No mortality occurred during the study. No clinical signs related to the administration of the test item were observed during the study. The body weight evolution of the animals remained normal throughout the study. The macroscopic examination of the animals at the end of the study did not reveal treatment related changes.
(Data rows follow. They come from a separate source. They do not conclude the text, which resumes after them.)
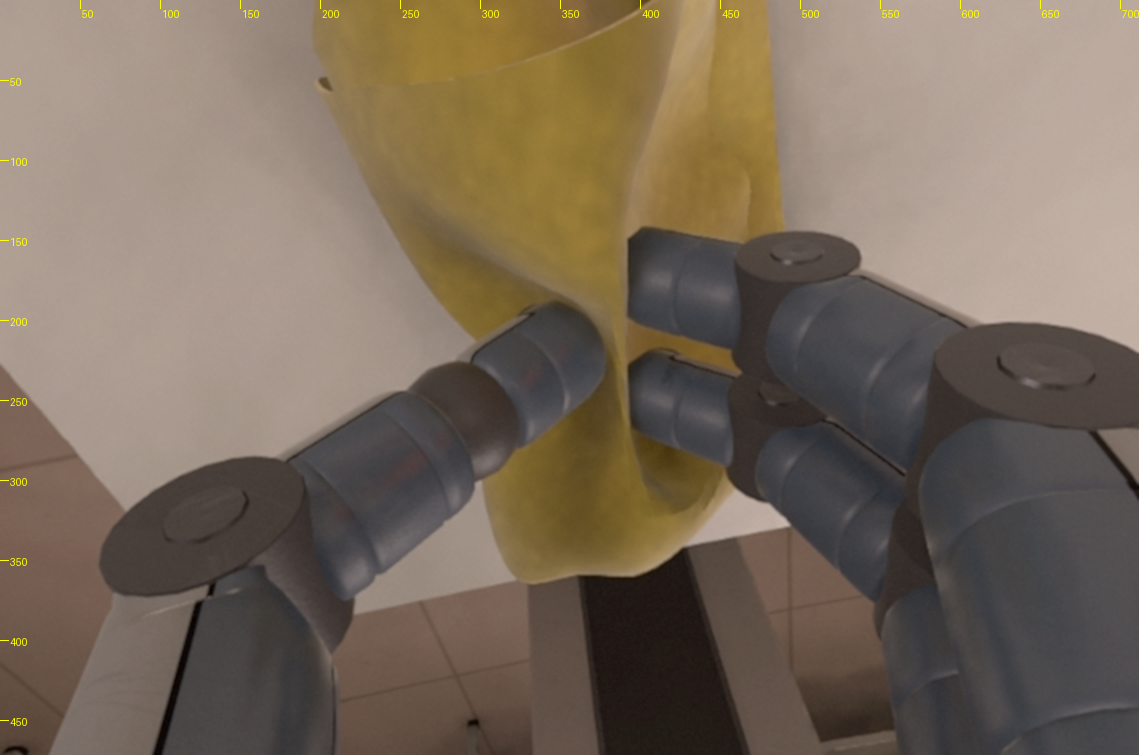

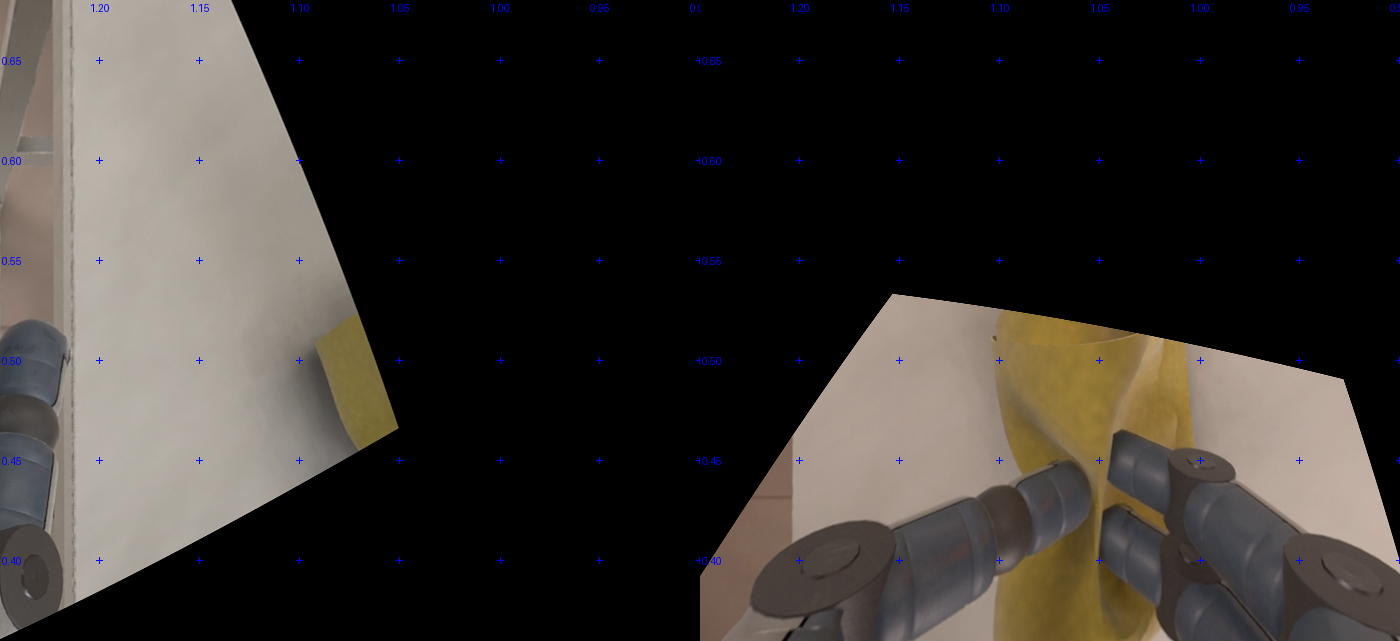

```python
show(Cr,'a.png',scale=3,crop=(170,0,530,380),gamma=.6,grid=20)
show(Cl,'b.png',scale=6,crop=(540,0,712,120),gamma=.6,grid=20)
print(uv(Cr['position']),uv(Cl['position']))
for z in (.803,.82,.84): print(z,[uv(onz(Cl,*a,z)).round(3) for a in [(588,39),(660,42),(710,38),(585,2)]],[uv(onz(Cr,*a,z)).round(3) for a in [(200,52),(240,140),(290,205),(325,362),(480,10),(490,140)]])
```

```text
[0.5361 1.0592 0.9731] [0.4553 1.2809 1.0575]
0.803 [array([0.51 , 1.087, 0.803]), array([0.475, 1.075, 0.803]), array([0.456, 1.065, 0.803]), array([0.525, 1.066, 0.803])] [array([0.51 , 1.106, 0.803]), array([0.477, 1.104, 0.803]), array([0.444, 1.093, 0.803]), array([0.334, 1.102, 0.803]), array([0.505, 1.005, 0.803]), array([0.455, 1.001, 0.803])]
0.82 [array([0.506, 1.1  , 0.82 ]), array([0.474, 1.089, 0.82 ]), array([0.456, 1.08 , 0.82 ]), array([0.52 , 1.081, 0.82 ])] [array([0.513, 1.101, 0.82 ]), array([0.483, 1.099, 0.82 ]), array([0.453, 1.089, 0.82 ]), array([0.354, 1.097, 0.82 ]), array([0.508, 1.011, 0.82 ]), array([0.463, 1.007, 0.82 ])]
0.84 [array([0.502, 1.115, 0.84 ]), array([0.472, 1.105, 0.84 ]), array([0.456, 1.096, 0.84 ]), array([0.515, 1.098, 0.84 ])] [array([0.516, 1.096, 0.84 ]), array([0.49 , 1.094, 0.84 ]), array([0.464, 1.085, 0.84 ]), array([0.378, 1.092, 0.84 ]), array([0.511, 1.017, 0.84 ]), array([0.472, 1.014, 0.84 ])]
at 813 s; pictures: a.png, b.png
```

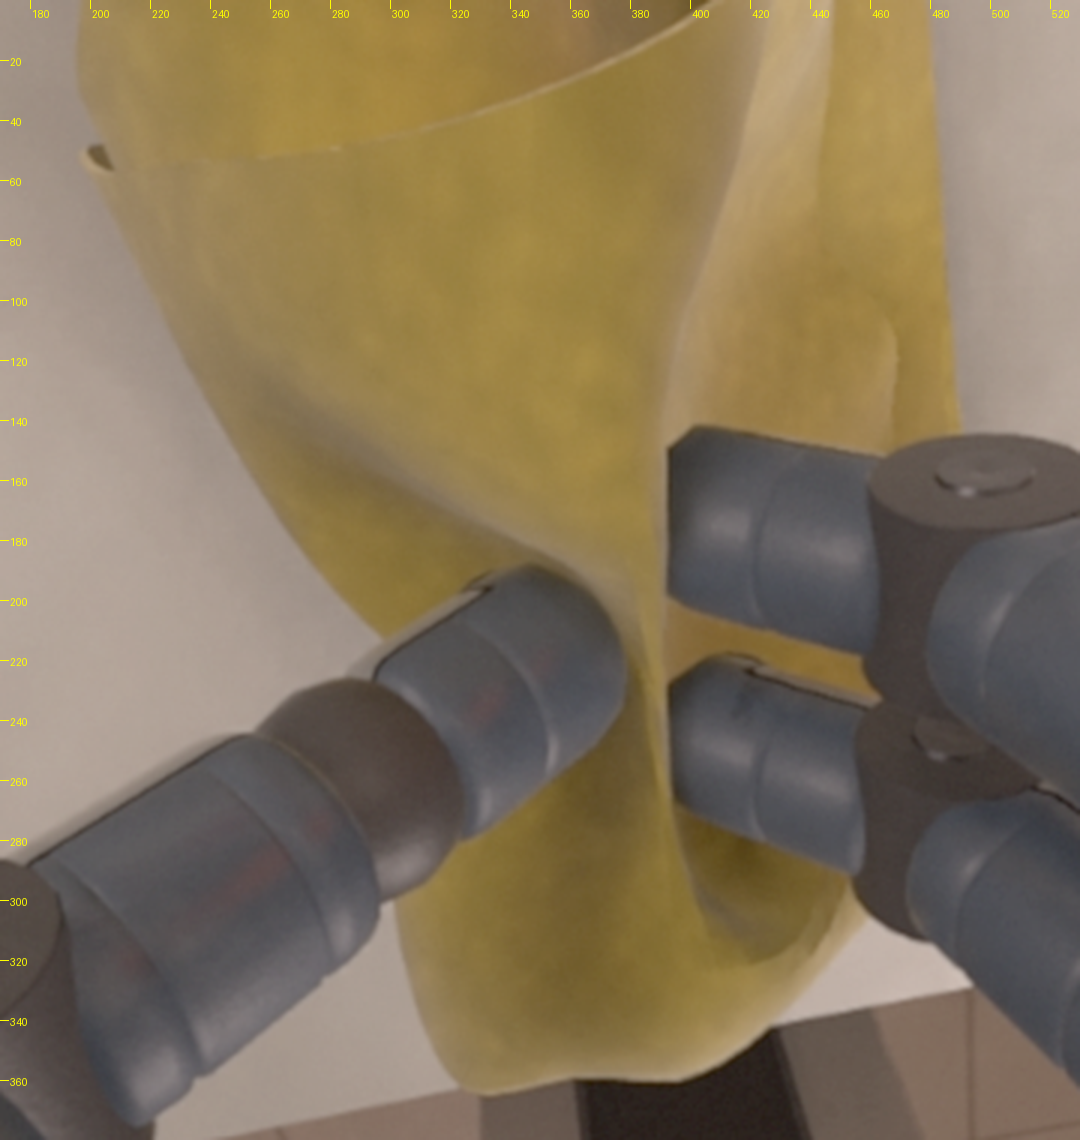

Rat Oral LD50 >2000 mg/kg bw.

Under the test conditions, the oral LD50 of the test substance is >2000 mg/kg bw in rats therefore it is not classified according to the Regulation (EC) N° 1272-2008 and according to the GHS. No signal word or hazard statement is required.

Endpoint conclusion

Endpoint conclusion:

no adverse effect observed

Dose descriptor:

LD50

Value:

2 000 mg/kg bw

Quality of whole database:

GLP guideline study

Acute toxicity: via inhalation route

Endpoint conclusion

Endpoint conclusion:

no study available

Acute toxicity: via dermal route

Endpoint conclusion

Endpoint conclusion:

no study available

Additional information

Acute toxicity: via oral route

In an acute oral toxicity study performed according to the OECD Guideline 420 and in compliance with GLP, a single dose of 2000 mg/kg bw of the test substance was given by oral gavage to a group of 5 female Wistar rats. Animals were then observed for mortality, clinical signs and body weight changes for 14 days, and were all sacrificed for macroscopic examinations.

No mortality occurred during the study. No clinical signs related to the administration of the test item were observed during the study. The body weight evolution of the animals remained normal throughout the study. The macroscopic examination of the animals at the end of the study did not reveal treatment related changes.

Rat Oral LD50 >2000 mg/kg bw.

Under the test conditions, the oral LD50 of the test substance is >2000 mg/kg bw in rats therefore it is not classified according to the Regulation (EC) N° 1272-2008 and according to the GHS. No signal word or hazard statement is required.

Justification for classification or non-classification

Harmonized classification:

The registered substance has no harmonized classification according to the Regulation (EC) No. 1272/2008.

Self-classification:

Acute toxicity via Oral route:

Based on the available information, the registered substance is:

- not classified according to the Regulation (EC) No. 1272/2008 and GHS.

Acute toxicity via Dermal route:This information is not available

Acute toxicity via Inhalation:This information is not available.

Specific target organ toxicity: single exposure (Oral):

The classification criteria according to the Annex VI of the Regulation (EC) No. 1272/2008 as specific target organ toxicant (STOT) – single exposure, oral are not met since no reversible or irreversible adverse health effects were observed immediately or delayed after exposure and no effects were observed at the guidance value (oral) for a Category 1 classification (C ≤ 300 mg/kg bw) and at the guidance value (oral) for a Category 2 classification (2000 mg/kg bw ≥ C > 300 mg/kg bw). No classification is required.

Specific target organ toxicity: single exposure (Dermal): This information is not available

Specific target organ toxicity: single exposure (Inhalation): This information is not available.

Based on its physical state, the registered substance is not classified for aspiration hazard.